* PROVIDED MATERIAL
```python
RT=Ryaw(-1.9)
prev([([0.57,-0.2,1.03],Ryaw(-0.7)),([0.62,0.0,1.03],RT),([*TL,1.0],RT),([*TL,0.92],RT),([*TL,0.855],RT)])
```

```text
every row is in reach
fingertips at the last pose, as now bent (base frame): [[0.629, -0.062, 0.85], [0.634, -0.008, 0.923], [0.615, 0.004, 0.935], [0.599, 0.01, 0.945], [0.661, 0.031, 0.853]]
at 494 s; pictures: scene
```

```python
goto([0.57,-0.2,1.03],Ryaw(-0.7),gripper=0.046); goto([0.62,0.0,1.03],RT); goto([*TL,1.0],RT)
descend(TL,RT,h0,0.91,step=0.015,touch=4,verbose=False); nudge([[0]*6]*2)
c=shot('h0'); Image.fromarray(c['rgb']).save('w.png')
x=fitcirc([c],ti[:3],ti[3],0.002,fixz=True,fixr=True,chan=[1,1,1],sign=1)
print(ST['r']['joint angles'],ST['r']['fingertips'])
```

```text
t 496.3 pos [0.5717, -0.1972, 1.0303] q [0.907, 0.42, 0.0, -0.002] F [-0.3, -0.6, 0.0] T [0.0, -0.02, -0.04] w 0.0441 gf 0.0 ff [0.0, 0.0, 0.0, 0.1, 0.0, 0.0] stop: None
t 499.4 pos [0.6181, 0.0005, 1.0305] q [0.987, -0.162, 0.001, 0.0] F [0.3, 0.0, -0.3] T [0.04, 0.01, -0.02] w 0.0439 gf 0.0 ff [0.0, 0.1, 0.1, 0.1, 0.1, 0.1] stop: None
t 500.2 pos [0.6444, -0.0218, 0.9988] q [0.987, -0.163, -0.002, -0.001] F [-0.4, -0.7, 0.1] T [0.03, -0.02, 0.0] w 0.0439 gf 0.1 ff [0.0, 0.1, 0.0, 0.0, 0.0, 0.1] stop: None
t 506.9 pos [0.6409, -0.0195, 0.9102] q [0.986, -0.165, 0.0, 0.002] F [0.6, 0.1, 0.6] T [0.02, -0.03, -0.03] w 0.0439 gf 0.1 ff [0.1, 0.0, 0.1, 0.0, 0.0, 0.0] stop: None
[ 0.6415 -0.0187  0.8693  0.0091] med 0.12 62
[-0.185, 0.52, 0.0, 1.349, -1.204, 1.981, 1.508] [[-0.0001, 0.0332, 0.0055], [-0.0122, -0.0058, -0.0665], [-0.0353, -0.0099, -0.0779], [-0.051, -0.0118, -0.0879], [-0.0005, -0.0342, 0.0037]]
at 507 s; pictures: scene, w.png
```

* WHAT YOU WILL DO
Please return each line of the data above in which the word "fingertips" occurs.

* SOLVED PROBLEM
fingertips at the last pose, as now bent (base frame): [[0.629, -0.062, 0.85], [0.634, -0.008, 0.923], [0.615, 0.004, 0.935], [0.599, 0.01, 0.945], [0.661, 0.031, 0.853]]
print(ST['r']['joint angles'],ST['r']['fingertips'])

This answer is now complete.